Ce que je vais dire ici, c'est que les prix de l'immobilier ont généralement baissé. Les chiffres varient d'un quartier à l'autre, mais un certain nombre d'amis m'ont dit qu'il y avait eu une baisse générale de 30 %. C'est une baisse assez importante. L'immobilier n'est qu'une partie de la richesse nationale, probablement la plus importante, et je ne dispose pas des informations nécessaires pour savoir quel pourcentage de la richesse nationale totale cette partie représente. Je n'ai pas les informations en main, mais d'après certaines informations fournies par mes amis, le déclin est assez sérieux. Que faut-il faire pour résoudre ce problème ? Il est certainement juste de laisser les prix de l'immobilier flotter librement, et c'est apparemment ce qui est fait. Mais comment stimuler l'économie, il semble qu'il y ait beaucoup de divergences de vues entre les différentes parties.Je pense que la façon la plus simple d'y parvenir est la remarque faite par Friedman il y a cinquante ans. En plus de ne pas restreindre les prix de l'immobilier, la banque centrale chinoise doit faire passer l'inflation à environ 6 % par an le plus rapidement possible, puis l'ajuster à 4 %, et ensuite faire en sorte que cette inflation de 4 % soit durable jusqu'à ce que l'économie dans son ensemble connaisse une croissance globale et appréciable.Oui, Friedman a étudié l'impact de l'inflation sur l'économie à un niveau sans précédent, il m'a dit à plusieurs reprises qu'un taux d'inflation de deux à cinq pour cent était bon, qu'un taux inférieur à deux pour cent était un peu mauvais, et que la déflation serait désastreuse. -La théorie de la déflation par la dette proposée par Fisher est un point important.
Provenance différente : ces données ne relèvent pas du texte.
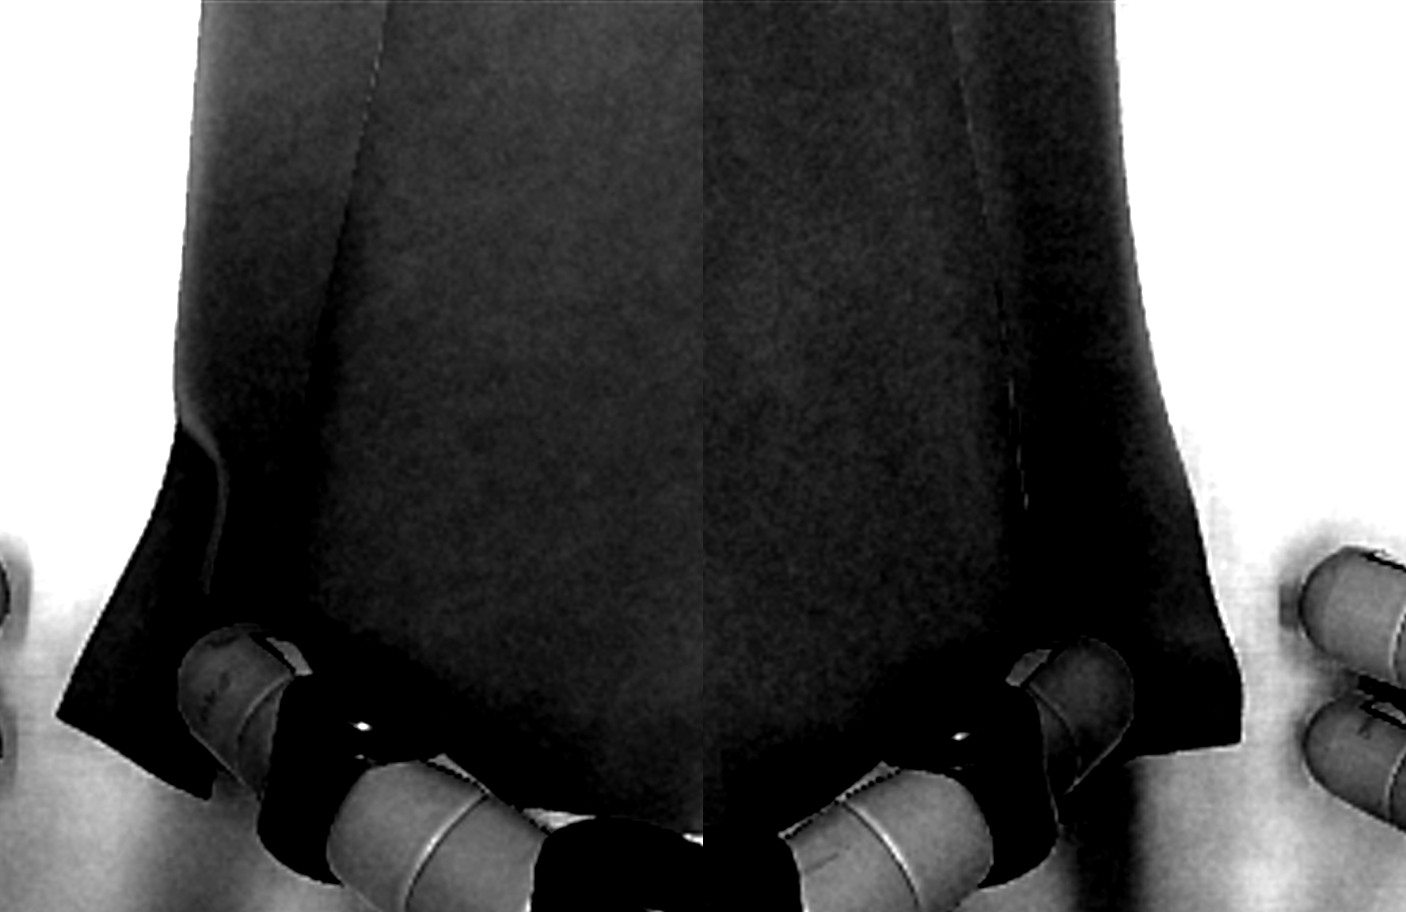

Bien sûr, l'inflation aura un effet négatif sur le système de sécurité sociale, mais diverses études ont montré que Friedman avait raison de dire qu'un taux d'inflation annuel de deux à cinq pour cent est une fourchette souhaitable. Dans la situation actuelle, je pense qu'un taux d'inflation de six pour cent est acceptable comme période d'adaptation de l'économie. Quant à l'impact négatif de l'inflation sur les futures questions de sécurité sociale, j'en suis certainement conscient, mais les États-Unis ont également une sécurité sociale, et Friedman a accepté un taux d'inflation de cinq pour cent à l'époque. Pour l'instant, je pense qu'à titre de traitement transitoire, le taux d'inflation de la Chine peut atteindre six pour cent, puis être ramené à environ quatre pour cent lorsqu'il y aura une reprise économique significative. Ce taux d'inflation de 4 % devrait être maintenu pendant plusieurs années. Ce taux est beaucoup plus élevé que la situation déflationniste actuelle de l'indice des prix de la Chine.